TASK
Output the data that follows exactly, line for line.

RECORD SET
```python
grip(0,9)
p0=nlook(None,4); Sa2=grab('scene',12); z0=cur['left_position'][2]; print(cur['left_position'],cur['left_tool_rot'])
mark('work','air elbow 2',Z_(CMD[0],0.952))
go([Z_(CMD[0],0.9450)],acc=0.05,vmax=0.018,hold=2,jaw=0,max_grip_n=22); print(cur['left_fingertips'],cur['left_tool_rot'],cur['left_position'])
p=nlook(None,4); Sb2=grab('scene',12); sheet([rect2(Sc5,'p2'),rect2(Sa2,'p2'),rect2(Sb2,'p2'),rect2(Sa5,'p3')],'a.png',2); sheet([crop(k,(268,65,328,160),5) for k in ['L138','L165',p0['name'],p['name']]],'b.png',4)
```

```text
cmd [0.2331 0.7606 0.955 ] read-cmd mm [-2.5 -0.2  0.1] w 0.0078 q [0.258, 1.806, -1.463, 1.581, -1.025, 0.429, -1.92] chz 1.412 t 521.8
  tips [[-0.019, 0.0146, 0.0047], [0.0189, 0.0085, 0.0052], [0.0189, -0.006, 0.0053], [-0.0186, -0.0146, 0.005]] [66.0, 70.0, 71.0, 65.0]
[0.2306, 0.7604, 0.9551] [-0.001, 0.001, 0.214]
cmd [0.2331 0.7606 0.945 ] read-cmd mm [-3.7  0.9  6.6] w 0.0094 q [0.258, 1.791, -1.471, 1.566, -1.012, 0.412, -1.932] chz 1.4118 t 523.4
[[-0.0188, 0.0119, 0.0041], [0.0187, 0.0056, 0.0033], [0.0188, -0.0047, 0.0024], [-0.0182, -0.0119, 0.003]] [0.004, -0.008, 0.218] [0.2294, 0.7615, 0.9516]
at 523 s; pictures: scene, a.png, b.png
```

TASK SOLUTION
```python
grip(0,9)
p0=nlook(None,4); Sa2=grab('scene',12); z0=cur['left_position'][2]; print(cur['left_position'],cur['left_tool_rot'])
mark('work','air elbow 2',Z_(CMD[0],0.952))
go([Z_(CMD[0],0.9450)],acc=0.05,vmax=0.018,hold=2,jaw=0,max_grip_n=22); print(cur['left_fingertips'],cur['left_tool_rot'],cur['left_position'])
p=nlook(None,4); Sb2=grab('scene',12); sheet([rect2(Sc5,'p2'),rect2(Sa2,'p2'),rect2(Sb2,'p2'),rect2(Sa5,'p3')],'a.png',2); sheet([crop(k,(268,65,328,160),5) for k in ['L138','L165',p0['name'],p['name']]],'b.png',4)
```

```text
cmd [0.2331 0.7606 0.955 ] read-cmd mm [-2.5 -0.2  0.1] w 0.0078 q [0.258, 1.806, -1.463, 1.581, -1.025, 0.429, -1.92] chz 1.412 t 521.8
  tips [[-0.019, 0.0146, 0.0047], [0.0189, 0.0085, 0.0052], [0.0189, -0.006, 0.0053], [-0.0186, -0.0146, 0.005]] [66.0, 70.0, 71.0, 65.0]
[0.2306, 0.7604, 0.9551] [-0.001, 0.001, 0.214]
cmd [0.2331 0.7606 0.945 ] read-cmd mm [-3.7  0.9  6.6] w 0.0094 q [0.258, 1.791, -1.471, 1.566, -1.012, 0.412, -1.932] chz 1.4118 t 523.4
[[-0.0188, 0.0119, 0.0041], [0.0187, 0.0056, 0.0033], [0.0188, -0.0047, 0.0024], [-0.0182, -0.0119, 0.003]] [0.004, -0.008, 0.218] [0.2294, 0.7615, 0.9516]
at 523 s; pictures: scene, a.png, b.png
```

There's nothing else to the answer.